Die Freiwillige Feuerwehr Dabel wurde am Sonntagnachmittag wegen eines Wasserschadens alarmiert. Auf der Bundesstraße 192 zwischen Dabel und Borkow war ein Fahrstreifen überflutet, woraufhin die Straße halbseitig gesperrt wurde. Auch am Montagmorgen regelte noch eine Ampelanlage den Verkehr an der nur wenige Meter langen Sperrung, was für einen zügigen Verkehrsfluss sorgte.

Einen weiteren Einsatz gab es auf der Kreisstraße 14 zwischen Crivitz und Gädebehn, wo in einer Senke im Bereich eines Entsorgungshofes die Fahrbahn überspült worden war. Die Polizei veranlasste das Aufstellen von Warnschildern.

Region weniger betroffen als andere Landesteile

Für den Bereich Westmecklenburg wurden insgesamt etwa 20 Einsätze gezählt. Der Kreissprecher bilanzierte, dass die Lage in Ludwigslust-Parchim bei Weitem nicht so dramatisch war wie beispielsweise im Osten des Landes. In anderen Teilen Mecklenburg-Vorpommerns hatten die Einsatzkräfte deutlich mehr zu tun.

Gefordert waren Feuerwehren und Technisches Hilfswerk vor allem in den Landkreisen Rostock, Vorpommern-Rügen und Mecklenburgische Seenplatte. Dort waren wegen Tauwasser, gefrorener Böden und starker Regenschauer zahlreiche Überschwemmungen aufgetreten.
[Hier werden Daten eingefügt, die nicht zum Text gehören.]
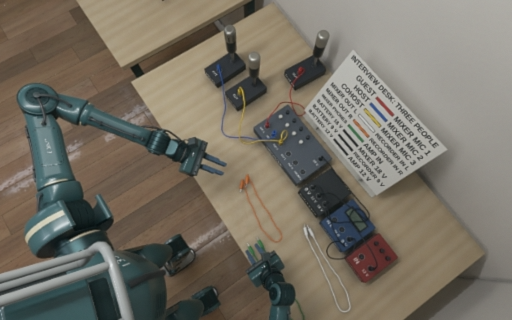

Schülerbeförderung soll normal laufen

Zum Start nach den Schulferien in Mecklenburg-Vorpommern wies die Verkehrsgesellschaft Vorpommern-Rügen darauf hin, dass es wegen der aktuellen Überschwemmungen zu Ausfällen im Busverkehr kommen kann. Besonders betroffen sind Teile der Insel Rügen sowie die Regionen rund um Bad Sülze, Tribsees und Stralsund.

In der LUP-Region soll es hingegen derzeit keine witterungsbedingten Einschränkungen im öffentlichen Nahverkehr und der Schülerbeförderung geben, wie der Sprecher der Kreisverwaltung weiter mitteilte.